The Institute of Electrical and Electronics Engineers recently announced its 2020 IEEE Fellows, with numerous Indian American and South Asian-origin engineers making the cut.
IEEE Fellowships are conferred by the IEEE Board of Directors upon a person with an outstanding record of accomplishments. The total number of Fellows selected in any single year does not exceed one-tenth of one percent of the total voting membership, the organization said.
IEEE Fellow is the highest grade of membership and is recognized by the technical community as a prestigious honor and an important career achievement, it said.
Among the Fellows were Hari Balakrishnan, Sukumar Brahma, Ranveer Chandra, P.R. Chidambaram, Ravinder Dahiya, Gautam Das, Venkata Raman Dinavahi, Ashutosh Dutta, Satyandra Gupta, Ramesh Karri, Kartikeyan Machavaram, Ujjwal Maulik, Durgamadhab Misra, Partha Pande, Punam Saha, Vivek Sarkar, Sirish Shah, Dipti Srinivasan, Karthikeyan Sundaresan, Ravi Todi, Pavan V. Hanumolu, Malathi Veeraraghavan, Narasimham Vempati and Mahinda Vilathgamuwa.
Balakrishnan, of Cambridge, Massachusetts, was chosen for contributions to the design and application of mobile sensing systems.
Brahma, of Clemson, South Carolina, was named for contributions to power system protection with distributed and renewable generation.
Chandra, of Redmond, Washington, was named for contributions to software-defined wireless networking technologies.
Chidambaram, of San Diego, California, was named for contributions to strain engineering in MOSFETs and to design-technology co-optimization.
Dahiya, of Glasgow, U.K., was named for contributions to tactile sensing.

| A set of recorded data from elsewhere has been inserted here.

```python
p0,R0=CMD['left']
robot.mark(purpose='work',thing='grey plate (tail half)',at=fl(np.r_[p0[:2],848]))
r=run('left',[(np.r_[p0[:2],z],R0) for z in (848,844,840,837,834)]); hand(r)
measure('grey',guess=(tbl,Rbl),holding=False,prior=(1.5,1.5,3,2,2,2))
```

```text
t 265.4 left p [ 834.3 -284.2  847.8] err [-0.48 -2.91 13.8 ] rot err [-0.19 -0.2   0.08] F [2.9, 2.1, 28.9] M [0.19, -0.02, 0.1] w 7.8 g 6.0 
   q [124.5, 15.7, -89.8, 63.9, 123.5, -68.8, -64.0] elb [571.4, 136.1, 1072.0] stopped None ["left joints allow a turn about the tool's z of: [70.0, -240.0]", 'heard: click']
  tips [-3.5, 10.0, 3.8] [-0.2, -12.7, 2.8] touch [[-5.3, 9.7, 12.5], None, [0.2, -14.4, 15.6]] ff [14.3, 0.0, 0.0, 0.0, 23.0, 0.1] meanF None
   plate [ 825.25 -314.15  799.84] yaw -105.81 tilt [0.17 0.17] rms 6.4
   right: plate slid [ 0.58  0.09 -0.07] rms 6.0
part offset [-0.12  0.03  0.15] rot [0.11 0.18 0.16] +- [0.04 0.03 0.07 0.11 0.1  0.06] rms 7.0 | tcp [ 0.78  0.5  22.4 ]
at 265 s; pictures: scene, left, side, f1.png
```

Das, of Arlington, Texas, was named for contributions to search and ranking in databases and deep web querying.
Dinavahi, of Edmonton, Alberta, Canada, was named for contributions to real-time simulation of power systems with embedded power electronic converters.
Dutta, of Bridgewater, New Jersey, was named for leadership in mobility management and security monitoring in mobile networks.
Gupta, of Los Angeles, California, was named for contributions to the development of decision-making tools for manufacturing automation.
Karri, of Brooklyn, New York, was named for contributions to and leadership in trustworthy hardware.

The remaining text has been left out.